Hive 1 is a random cast I picked up near Bicester this year – it is very calm and a profuse user of propolis, which may be other indicators of A.m.m., but it seems to be poor at building up stores, instead it eats all its food and keeps breeding. Looking at the profile, I think it is A.m.m. crossed with something more spendthrift like Italian, and although I fed it and hope it will, I don’t fully expect it to make it through winter as it is still light. These bees aren’t particularly dark, which illustrates how (except in very pure lines) bee colour doesn’t really tell you anything.
So what next?
Measuring wing morphometry by hand is clearly high-intervention for those ~30 bees per colony, and also time consuming and somewhat tedious, so I am considering doing this just once a year to see how the make-up of my apiary is evolving (I could then choose to encourage those colonies with A.m.m. genes being expressed). The mix is bound to change as the queens supersede and free-mate, and as I bring in replacement swarms for any deadouts.
Obviously with all this random mixing, and collecting feral swarms, I’ll need to watch for aggression and maybe need to force supersedure if I get a nasty colony. This would retain some of the colony’s genetics, whereas simply replacing the queen with one from another colony in the apiary would reduce the local diversity of ‘survivor’ genes. Another option might be to requeen with one from another local non-treatment beekeeper. However, my colonies have free-mated for the last 6 years and I have not had any aggression problems (neither have the bees!).

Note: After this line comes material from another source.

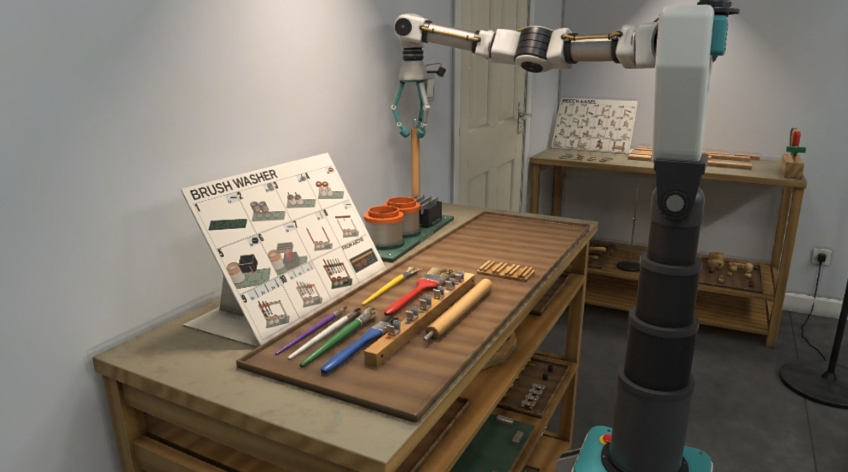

I’m sure the results could be improved upon /added to with additional sampling and other techniques (see section below on what I could do differently next time) but as a first pass I feel it was quite interesting and clearly shows distinct differences between colonies. I already knew each colony had a distinct “personality” regarding e.g. breeding rates, hygiene, vigour, comb building preferences, honey storage and propolis use; though their temperament is uniformly mild, even the one which is more actively guarded. These differences will be partly due to differences in hive types, colony size (some are small casts caught this year) and other environmental factors.
What could I do differently next time?
This was a first attempt at studying wing morphology and I’ve learnt some other things since, but given my low-intervention aims have yet to decide whether to do a straight repeat or alter my methodology next time (suggestions welcome!):
- Wings should have their base intact to allow the measurement of Discoidal Angle, another indicator;
- and the measurements can be refined by plotting them in different classes on a log scale.

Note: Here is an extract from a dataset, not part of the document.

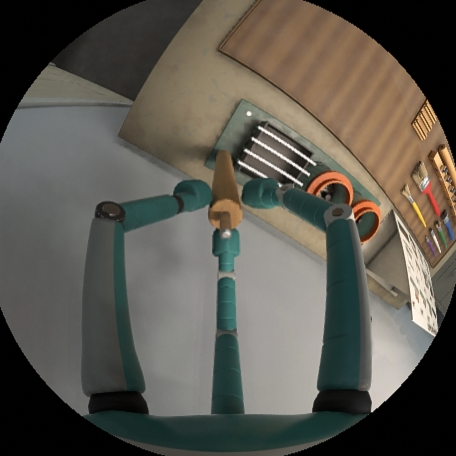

- In addition to wing morphology, abdominal markings, shape and pilosity can be recorded too. Although these are weaker indicators of racial origin.
- The sample bees should be young workers in theory taken from on the brood comb, to avoid the risk of taking foragers who’ve drifted in from other hives;
- A sample size of 50 rather than 30 is statistically better.
- I understand that the process can be somewhat automated by scanning wings and feeding the results into DrawWing and Morphplot software.
- If I can utilise semi-automation (above point) then I could sample the drones also. Drones have different Cubital Indexes to workers so need to be looked at separately. As drones are meant to only have genes from their queen mother, you would expect their wings to be identical within one colony and that their racial mix would reflect exactly that of the queen. But it would be interesting to see if this holds, or if our hybrid colonies’ drones vary within a hive.
- the FERA lab in York offers DNA testing of strains and may be able to offer more accurate results to compare with, but this sounds expensive.
Breeding Techniques and Selection for Breeding of the Honeybee by Friedrich Ruttner contains a wealth of detail on techniques to distinguish A.m.m, Carniolan and Italian bees. Available from Northern Bee Books.